American politician (1933–2021)

Maxine Edwyna Cissel Horner (January 17, 1933 – February 7, 2021) was one of the first African American women to serve in the Oklahoma Senate, serving from 1986 to 2004, along with Vicki Miles-LaGrange. Horner held the position of Democratic Caucus Chair, as well as Chair of Business and Labor and Government Operations, and Vice-Chair of Adult Literacy.

==Biography==
Horner was born in Tulsa, Oklahoma on January 17, 1933. She graduated from Booker T. Washington High School, in Tulsa, Oklahoma, attended Wiley College in Marshall, Texas and received her BA from Langston University. She was married to the late Donald M. Horner and they have two children, Shari Tisdale, and Donald M Horner Jr. She has several grandchildren; her first grandchild, Corey Tisdale, was a political staffer for Congressman Dan Boren.

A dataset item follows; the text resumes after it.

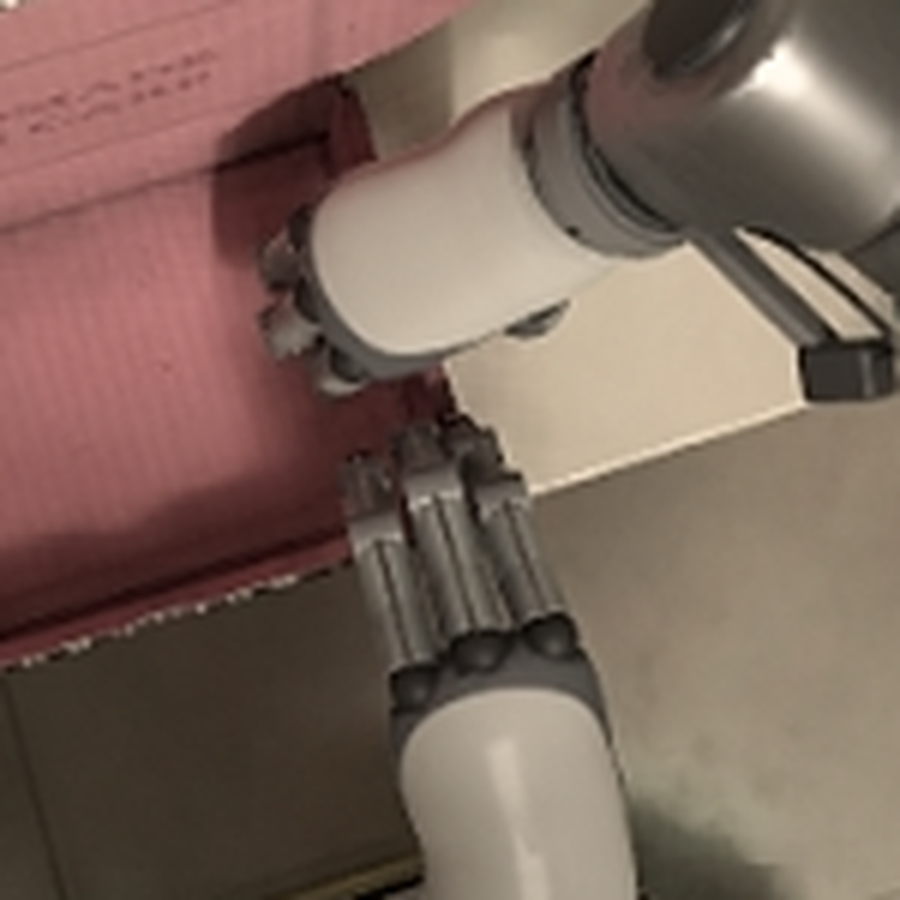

Horner was elected to the Oklahoma State Senate in 1986 and served for over 18 years until 2005, when she retired due to term limits. During her time in office, she played a major role in passing legislation that created OHLAP, the Oklahoma Higher Learning Access Program, which funds scholarships to Oklahoma colleges for students from families that earn $50,000 or less in income.

Some committees Horner served on include Business and Labor (Chair), Government Operations (Chair), Adult Literacy (Vice Chair), Appropriations, Education, Tourism, Congressional Redistricting, Rules and Tourism.

Credited with legislation founding the Oklahoma Jazz Hall of Fame, she is best known for her commitment to education and the arts. Horner was inducted in the Oklahoma Women's Hall of Fame in 2007, the Oklahoma Afro-American Hall of Fame in 1999, and received the Pinnacle Award from the Tulsa Mayor's Commission on the Status of Women in 1993. She died on February 7, 2021, twenty one days after her 88th birthday.